На этом его крик оборвался. Возникло лицо Веронова, на котором полыхнули фиолетовые глаза эфиопа. Появилась реклама – последняя марка «Нисан».

Кольчугин сидел, ошеломленный. Его страстный монолог, его обращение к Президенту были вырезаны. Его порыв в Новороссию был остановлен. Его рот был запечатан, в него воткнули кляп. Его седины, его горькая проповедь, его молитвенный вопль были осквернены и попраны.

Он кинулся к телефону. Набрал Виталия Пискунова:

– Что произошло? Почему все мои слова вырезали? Я стоял молчаливый, как скифская баба?

– Пришлось это сделать, Дмитрий Федорович. Возникли обстоятельства. – Голос Пискунова был печальный и терпеливый, словно он говорил с пациентом.

– Но как вы посмели? Без моего согласия! Вы уговаривали, умоляли меня прийти и обошлись со мной оскорбительно!

– Изменились обстоятельства, Дмитрий Федорович. Мы – государственный канал. Обстоятельства диктуют политику.

– Я больше никогда не приду!

– Мне очень жаль, Дмитрий Федорович, – устало и холодно отозвался Пискунов.
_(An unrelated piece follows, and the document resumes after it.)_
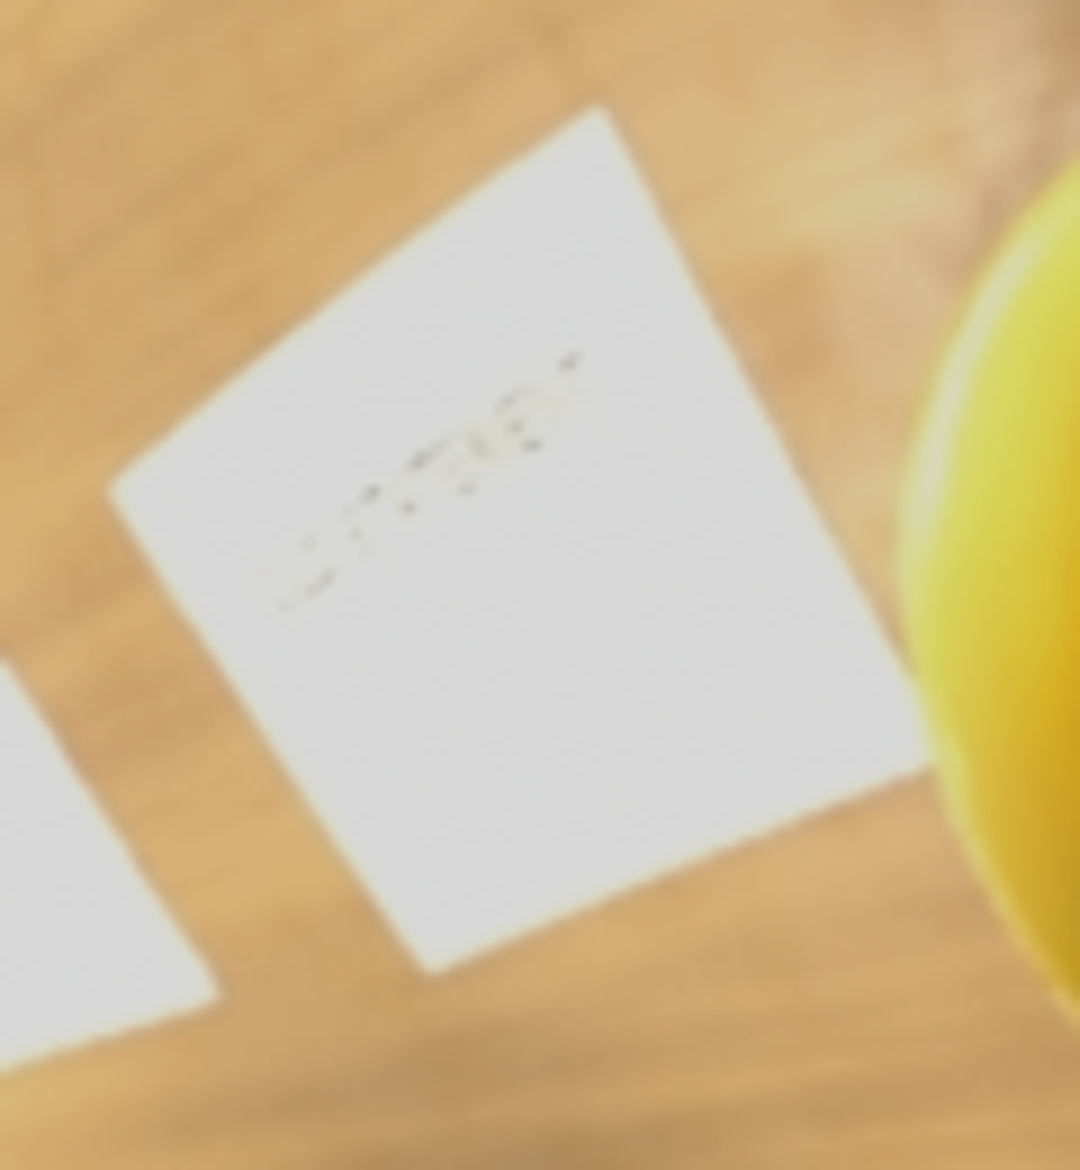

Кольчугин сидел в темноте одинокого дома. Сгорбился в кресле, несчастный, немощный, никому не нужный. Его время прошло. Он больше не опасен ни власти, ни врагам-либералам. Он никчемный старик, наказанный за свою неуемную гордыню, свою назойливую суетность.

Он сидел в тишине, несчастный, один на всем белом свете, ненужный ни врагам, ни друзьям. И вдруг в тишине пустой темной комнаты услышал голос жены:

– Дима!

Голос был явный, с ее глубокими искренними интонациями, в которых звучало сострадание, утешение, словно она подошла и встала у него за спиной.

Он оглянулся, страшась увидеть ее и надеясь ее увидеть в ее синем домашнем платье с большими пуговицами, которое она надевала, отправляясь в церковь.

Оглянулся, жены не было. Слабо светилось окно, за которым угасала заря. Но голос был ее, это сердечное сострадание, нежность и жалость к нему.

Кольчугин обходил комнаты, суеверно надеясь увидеть жену, которая не умерла, а лишь покинула дом, и теперь, через два года, вернулась. Остановился перед дверью, ведущей в комнату жены. Там, за дверью, она стоит, высокая, тихая, с белым лунным лицом и чудесными карими глазами, которые он любил целовать. Они увидят друг друга, и он обнимет ее, прижмет к груди ее любимое лицо.

Кольчугин открыл дверь. Темная комната дохнула своей пустотой. И в этой пустоте что-то слабо светилось, словно кто-то, дорогой и любимый, недавно здесь побывал.